Attackers launch dual campaign on GlobalProtect portals and SonicWall APIs
A campaign began on December 2 targeting Palo Alto GlobalProtect portals with login attempts and scanning SonicWall SonicOS API endpoints. The activity came from over 7,000 IPs tied to German hosting provider 3xK GmbH, which operates its own BGP network (AS200373).
The December traffic reuses three client fingerprints previously seen in a late-September to mid-October wave. That earlier surge came from four typically non-malicious ASNs (NForce Entertainment, Data Campus, Flyservers, and Internet Solutions & Innovations) which generated over 9 million legitimate HTTP sessions, mostly hitting GlobalProtect portals and authentication endpoints.
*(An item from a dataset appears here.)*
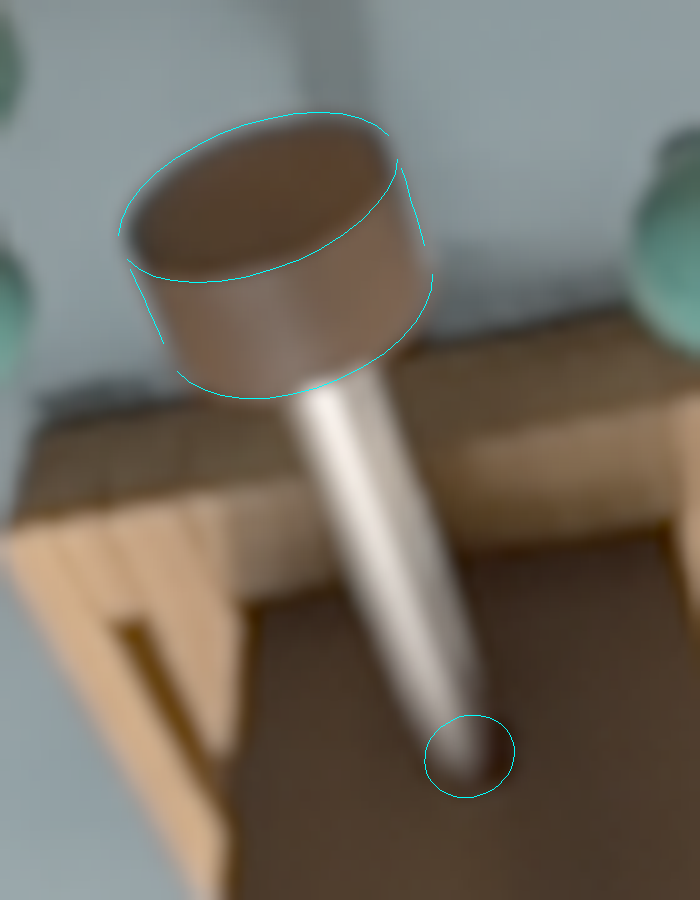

The reappearance of identical fingerprints on new infrastructure signals consistent tooling across seemingly separate events.
GreyNoise also observed that a surge of scans against SonicWall SonicOS API endpoints on 3 December carried the same three client fingerprints previously seen in the 2 December GlobalProtect login spike and in the large September–October brute-forcing campaign. The researchers pointed out that although the infrastructure and targeted vendors are different, the identical fingerprints reveal continuity in the attacker’s tooling. Telemetry shows a clear rhythm: intense login and brute-force activity from clean ASNs between late September and mid-October, a slowdown through late November, then the same client resurfacing on 3xK’s infrastructure on 2 December to probe Palo Alto portals, followed the next day by SonicWall API scans.
GreyNoise Block users can automatically block all associated IPs through provided templates for Palo Alto and SonicWall activity, with enterprise customers able to apply more granular blocklists based on ASNs, JA4, and geography.
“Defenders should:
- Monitor authentication surfaces for abnormal velocity or repeated failures.
- Track recurring client fingerprints to surface campaign continuity.
- Apply dynamic, context-aware blocking rather than static reputation lists,” concludes the report.